I agree with delta609. It's hydroxyapatite.
I'm confused on how to solve this problem though without just "knowing" what hydroxyapatite is.

Or you could use some simple algebra

given the two equations:

2k - 3l - m = 0
40k + 95l + 17m = 502

solve each for m:

(1) m = 2k -3l
(2) m = (502 - 40k - 95l)/17

since m = m you can solve for l (or k, whichever you want):

l = (502 - 74k)/44

substitute l into (1) or (2).  I used (1).

m = 2k - 3((502-74k)/44)

find (k,m) in which both are whole numbers on a graphing calculator's table feature which turns out to be (5,1)

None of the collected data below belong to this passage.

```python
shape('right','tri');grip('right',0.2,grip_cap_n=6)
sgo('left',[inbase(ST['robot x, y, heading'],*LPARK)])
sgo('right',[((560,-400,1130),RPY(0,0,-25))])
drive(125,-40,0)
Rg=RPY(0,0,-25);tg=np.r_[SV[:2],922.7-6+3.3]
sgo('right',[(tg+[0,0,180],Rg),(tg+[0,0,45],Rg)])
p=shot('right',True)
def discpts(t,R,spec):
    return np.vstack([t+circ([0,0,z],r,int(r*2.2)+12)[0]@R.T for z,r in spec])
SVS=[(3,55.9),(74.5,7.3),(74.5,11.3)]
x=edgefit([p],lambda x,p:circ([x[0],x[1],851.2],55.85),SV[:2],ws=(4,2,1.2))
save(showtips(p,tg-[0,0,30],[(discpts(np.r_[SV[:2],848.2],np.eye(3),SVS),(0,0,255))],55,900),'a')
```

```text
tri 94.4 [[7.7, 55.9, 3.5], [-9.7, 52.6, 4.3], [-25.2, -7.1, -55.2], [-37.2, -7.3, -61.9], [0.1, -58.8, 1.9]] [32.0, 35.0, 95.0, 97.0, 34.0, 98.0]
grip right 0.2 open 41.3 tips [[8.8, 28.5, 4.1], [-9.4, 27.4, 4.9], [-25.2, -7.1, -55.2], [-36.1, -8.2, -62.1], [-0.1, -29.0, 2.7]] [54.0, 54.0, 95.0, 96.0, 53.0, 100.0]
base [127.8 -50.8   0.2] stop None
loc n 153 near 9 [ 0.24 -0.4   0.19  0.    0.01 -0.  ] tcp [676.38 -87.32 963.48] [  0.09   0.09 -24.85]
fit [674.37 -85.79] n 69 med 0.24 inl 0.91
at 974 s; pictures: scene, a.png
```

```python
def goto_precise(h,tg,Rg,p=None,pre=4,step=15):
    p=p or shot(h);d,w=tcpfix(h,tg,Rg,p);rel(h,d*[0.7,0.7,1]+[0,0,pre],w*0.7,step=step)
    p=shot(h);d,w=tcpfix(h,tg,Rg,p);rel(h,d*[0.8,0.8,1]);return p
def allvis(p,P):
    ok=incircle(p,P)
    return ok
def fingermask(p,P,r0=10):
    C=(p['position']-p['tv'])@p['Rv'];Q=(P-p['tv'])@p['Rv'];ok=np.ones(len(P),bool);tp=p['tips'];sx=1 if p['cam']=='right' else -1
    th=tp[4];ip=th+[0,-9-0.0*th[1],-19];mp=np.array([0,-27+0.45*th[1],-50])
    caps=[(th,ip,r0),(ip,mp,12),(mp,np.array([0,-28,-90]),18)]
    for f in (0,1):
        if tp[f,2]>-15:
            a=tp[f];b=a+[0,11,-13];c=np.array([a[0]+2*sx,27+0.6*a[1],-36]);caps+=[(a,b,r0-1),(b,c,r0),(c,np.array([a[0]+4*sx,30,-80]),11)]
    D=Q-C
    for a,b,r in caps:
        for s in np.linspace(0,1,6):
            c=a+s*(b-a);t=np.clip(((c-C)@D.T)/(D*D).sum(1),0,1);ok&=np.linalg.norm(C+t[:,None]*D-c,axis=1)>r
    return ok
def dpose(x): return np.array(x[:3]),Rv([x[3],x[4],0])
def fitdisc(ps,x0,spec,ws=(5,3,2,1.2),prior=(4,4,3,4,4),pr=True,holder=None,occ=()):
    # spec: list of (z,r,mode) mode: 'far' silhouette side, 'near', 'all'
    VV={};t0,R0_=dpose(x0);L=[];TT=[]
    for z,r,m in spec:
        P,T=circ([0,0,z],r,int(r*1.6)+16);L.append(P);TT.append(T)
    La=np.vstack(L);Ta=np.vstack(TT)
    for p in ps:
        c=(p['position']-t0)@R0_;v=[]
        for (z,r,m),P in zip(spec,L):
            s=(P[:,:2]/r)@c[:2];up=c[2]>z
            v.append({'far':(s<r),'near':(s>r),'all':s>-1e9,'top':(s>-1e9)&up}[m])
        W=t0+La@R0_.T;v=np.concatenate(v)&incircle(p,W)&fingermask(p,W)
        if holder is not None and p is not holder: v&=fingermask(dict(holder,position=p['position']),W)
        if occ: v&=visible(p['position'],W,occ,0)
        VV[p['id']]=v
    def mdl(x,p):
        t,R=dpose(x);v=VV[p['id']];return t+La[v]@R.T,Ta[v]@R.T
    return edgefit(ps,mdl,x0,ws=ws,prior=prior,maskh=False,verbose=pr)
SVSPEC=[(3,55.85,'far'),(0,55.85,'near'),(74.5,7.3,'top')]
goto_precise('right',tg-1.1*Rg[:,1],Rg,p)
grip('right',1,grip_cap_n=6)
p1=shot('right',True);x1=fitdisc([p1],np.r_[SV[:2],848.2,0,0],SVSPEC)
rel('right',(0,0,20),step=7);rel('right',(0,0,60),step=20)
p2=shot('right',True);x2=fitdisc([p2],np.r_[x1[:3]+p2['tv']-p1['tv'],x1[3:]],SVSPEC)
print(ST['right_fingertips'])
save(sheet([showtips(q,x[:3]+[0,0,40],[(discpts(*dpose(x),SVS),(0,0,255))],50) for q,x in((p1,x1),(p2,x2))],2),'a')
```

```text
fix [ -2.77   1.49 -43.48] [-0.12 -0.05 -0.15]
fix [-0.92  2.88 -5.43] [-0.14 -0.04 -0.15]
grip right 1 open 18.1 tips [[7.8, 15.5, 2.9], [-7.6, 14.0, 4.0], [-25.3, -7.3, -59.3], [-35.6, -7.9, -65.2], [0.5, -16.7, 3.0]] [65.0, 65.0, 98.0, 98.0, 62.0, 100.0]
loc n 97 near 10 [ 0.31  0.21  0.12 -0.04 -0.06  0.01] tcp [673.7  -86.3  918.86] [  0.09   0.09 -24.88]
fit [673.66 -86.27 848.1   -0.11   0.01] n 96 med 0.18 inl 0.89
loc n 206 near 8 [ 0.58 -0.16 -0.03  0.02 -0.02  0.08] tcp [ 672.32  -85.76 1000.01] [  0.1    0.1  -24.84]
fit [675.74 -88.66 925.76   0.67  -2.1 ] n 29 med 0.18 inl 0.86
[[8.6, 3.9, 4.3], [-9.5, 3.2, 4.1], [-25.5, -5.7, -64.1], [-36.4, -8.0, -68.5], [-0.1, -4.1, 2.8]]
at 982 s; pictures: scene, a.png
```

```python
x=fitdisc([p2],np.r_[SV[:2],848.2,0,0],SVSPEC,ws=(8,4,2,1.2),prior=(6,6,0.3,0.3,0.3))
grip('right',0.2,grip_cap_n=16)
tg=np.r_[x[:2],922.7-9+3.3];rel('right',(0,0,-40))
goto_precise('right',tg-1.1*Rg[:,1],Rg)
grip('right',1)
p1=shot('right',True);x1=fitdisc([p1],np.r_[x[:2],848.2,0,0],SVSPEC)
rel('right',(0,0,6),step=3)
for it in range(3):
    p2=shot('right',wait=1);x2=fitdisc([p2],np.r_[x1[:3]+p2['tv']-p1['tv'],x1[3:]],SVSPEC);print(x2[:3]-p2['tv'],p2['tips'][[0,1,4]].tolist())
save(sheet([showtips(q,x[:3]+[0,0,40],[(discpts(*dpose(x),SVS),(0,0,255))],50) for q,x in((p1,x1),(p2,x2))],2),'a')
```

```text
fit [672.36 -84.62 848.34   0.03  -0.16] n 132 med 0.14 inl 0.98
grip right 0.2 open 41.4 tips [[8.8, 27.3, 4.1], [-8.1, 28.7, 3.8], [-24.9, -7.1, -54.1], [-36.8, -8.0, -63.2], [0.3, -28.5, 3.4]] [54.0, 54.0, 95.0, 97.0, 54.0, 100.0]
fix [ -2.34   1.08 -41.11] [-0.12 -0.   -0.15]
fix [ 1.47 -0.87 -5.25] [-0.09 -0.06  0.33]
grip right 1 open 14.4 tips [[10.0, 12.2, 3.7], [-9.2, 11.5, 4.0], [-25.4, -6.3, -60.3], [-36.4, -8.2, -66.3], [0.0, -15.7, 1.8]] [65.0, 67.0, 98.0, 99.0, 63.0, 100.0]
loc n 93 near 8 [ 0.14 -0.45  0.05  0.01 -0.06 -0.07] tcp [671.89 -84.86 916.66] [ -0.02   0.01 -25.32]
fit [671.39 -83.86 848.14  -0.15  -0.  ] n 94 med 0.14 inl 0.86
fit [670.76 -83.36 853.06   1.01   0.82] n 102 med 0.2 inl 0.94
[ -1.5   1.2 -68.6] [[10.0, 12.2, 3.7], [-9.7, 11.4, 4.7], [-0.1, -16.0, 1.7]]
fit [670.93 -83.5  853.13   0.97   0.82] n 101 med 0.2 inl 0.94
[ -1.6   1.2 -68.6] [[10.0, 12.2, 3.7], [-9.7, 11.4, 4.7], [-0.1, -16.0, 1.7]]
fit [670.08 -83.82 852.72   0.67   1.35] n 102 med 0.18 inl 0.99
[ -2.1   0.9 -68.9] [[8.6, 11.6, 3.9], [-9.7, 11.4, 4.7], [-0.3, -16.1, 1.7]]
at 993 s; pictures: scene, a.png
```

now you have your k and m values.  solve for l

2(5) - 3l - 1 = 0
9 - 3l =0
-3l = -9
l=3

Ca5(PO4)3OH

Big Daddy and Borek's methods might be better, but I'm just showing you another way of solving it without trial and error.

The component of trial and error is exactly the same. Although taking it from a table is the best way of checking for all possible integer solutions.

In this case, there are no positive integer solutions besides (1,3,5). I checked by calculating the results for the whole table, until v[PO4] ceases to be positive and thus we cannot get results as we need.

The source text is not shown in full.